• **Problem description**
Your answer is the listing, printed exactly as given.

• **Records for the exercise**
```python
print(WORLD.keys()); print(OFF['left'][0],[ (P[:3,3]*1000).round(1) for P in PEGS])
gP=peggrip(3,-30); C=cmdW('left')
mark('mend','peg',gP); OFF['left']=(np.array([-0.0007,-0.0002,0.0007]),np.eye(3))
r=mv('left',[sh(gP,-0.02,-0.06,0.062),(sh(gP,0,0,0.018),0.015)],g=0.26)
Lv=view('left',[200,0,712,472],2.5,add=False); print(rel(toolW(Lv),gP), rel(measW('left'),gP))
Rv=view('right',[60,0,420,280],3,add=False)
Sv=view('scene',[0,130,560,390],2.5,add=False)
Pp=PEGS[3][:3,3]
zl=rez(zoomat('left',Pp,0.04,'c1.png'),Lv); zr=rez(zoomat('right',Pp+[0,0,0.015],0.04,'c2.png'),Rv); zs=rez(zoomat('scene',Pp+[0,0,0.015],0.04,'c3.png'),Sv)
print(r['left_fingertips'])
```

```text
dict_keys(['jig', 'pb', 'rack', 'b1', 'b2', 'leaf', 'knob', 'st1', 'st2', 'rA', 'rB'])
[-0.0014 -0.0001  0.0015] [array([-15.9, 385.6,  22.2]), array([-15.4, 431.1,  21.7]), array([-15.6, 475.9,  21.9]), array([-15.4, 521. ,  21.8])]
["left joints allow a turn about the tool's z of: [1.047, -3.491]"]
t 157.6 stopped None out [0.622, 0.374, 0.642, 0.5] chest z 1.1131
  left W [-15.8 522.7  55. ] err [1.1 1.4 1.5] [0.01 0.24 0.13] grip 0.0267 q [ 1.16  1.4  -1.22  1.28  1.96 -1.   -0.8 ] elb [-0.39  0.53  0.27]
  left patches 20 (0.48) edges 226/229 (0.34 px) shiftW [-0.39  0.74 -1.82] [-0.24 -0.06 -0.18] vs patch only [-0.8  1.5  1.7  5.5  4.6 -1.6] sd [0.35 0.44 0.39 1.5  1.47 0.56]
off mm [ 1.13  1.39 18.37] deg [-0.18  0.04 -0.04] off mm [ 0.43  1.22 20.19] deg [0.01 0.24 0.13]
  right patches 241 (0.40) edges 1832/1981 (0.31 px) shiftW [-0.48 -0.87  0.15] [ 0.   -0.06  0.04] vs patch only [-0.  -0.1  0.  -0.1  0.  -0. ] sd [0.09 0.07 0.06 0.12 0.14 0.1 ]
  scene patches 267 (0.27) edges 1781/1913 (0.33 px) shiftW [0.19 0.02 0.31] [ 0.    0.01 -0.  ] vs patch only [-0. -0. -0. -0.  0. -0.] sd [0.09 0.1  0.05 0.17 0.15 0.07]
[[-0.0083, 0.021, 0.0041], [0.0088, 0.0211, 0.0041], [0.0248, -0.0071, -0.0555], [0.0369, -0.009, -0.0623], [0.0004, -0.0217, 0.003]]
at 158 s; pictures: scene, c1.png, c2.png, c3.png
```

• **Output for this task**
```python
print(WORLD.keys()); print(OFF['left'][0],[ (P[:3,3]*1000).round(1) for P in PEGS])
gP=peggrip(3,-30); C=cmdW('left')
mark('mend','peg',gP); OFF['left']=(np.array([-0.0007,-0.0002,0.0007]),np.eye(3))
r=mv('left',[sh(gP,-0.02,-0.06,0.062),(sh(gP,0,0,0.018),0.015)],g=0.26)
Lv=view('left',[200,0,712,472],2.5,add=False); print(rel(toolW(Lv),gP), rel(measW('left'),gP))
Rv=view('right',[60,0,420,280],3,add=False)
Sv=view('scene',[0,130,560,390],2.5,add=False)
Pp=PEGS[3][:3,3]
zl=rez(zoomat('left',Pp,0.04,'c1.png'),Lv); zr=rez(zoomat('right',Pp+[0,0,0.015],0.04,'c2.png'),Rv); zs=rez(zoomat('scene',Pp+[0,0,0.015],0.04,'c3.png'),Sv)
print(r['left_fingertips'])
```

```text
dict_keys(['jig', 'pb', 'rack', 'b1', 'b2', 'leaf', 'knob', 'st1', 'st2', 'rA', 'rB'])
[-0.0014 -0.0001  0.0015] [array([-15.9, 385.6,  22.2]), array([-15.4, 431.1,  21.7]), array([-15.6, 475.9,  21.9]), array([-15.4, 521. ,  21.8])]
["left joints allow a turn about the tool's z of: [1.047, -3.491]"]
t 157.6 stopped None out [0.622, 0.374, 0.642, 0.5] chest z 1.1131
  left W [-15.8 522.7  55. ] err [1.1 1.4 1.5] [0.01 0.24 0.13] grip 0.0267 q [ 1.16  1.4  -1.22  1.28  1.96 -1.   -0.8 ] elb [-0.39  0.53  0.27]
  left patches 20 (0.48) edges 226/229 (0.34 px) shiftW [-0.39  0.74 -1.82] [-0.24 -0.06 -0.18] vs patch only [-0.8  1.5  1.7  5.5  4.6 -1.6] sd [0.35 0.44 0.39 1.5  1.47 0.56]
off mm [ 1.13  1.39 18.37] deg [-0.18  0.04 -0.04] off mm [ 0.43  1.22 20.19] deg [0.01 0.24 0.13]
  right patches 241 (0.40) edges 1832/1981 (0.31 px) shiftW [-0.48 -0.87  0.15] [ 0.   -0.06  0.04] vs patch only [-0.  -0.1  0.  -0.1  0.  -0. ] sd [0.09 0.07 0.06 0.12 0.14 0.1 ]
  scene patches 267 (0.27) edges 1781/1913 (0.33 px) shiftW [0.19 0.02 0.31] [ 0.    0.01 -0.  ] vs patch only [-0. -0. -0. -0.  0. -0.] sd [0.09 0.1  0.05 0.17 0.15 0.07]
[[-0.0083, 0.021, 0.0041], [0.0088, 0.0211, 0.0041], [0.0248, -0.0071, -0.0555], [0.0369, -0.009, -0.0623], [0.0004, -0.0217, 0.003]]
at 158 s; pictures: scene, c1.png, c2.png, c3.png
```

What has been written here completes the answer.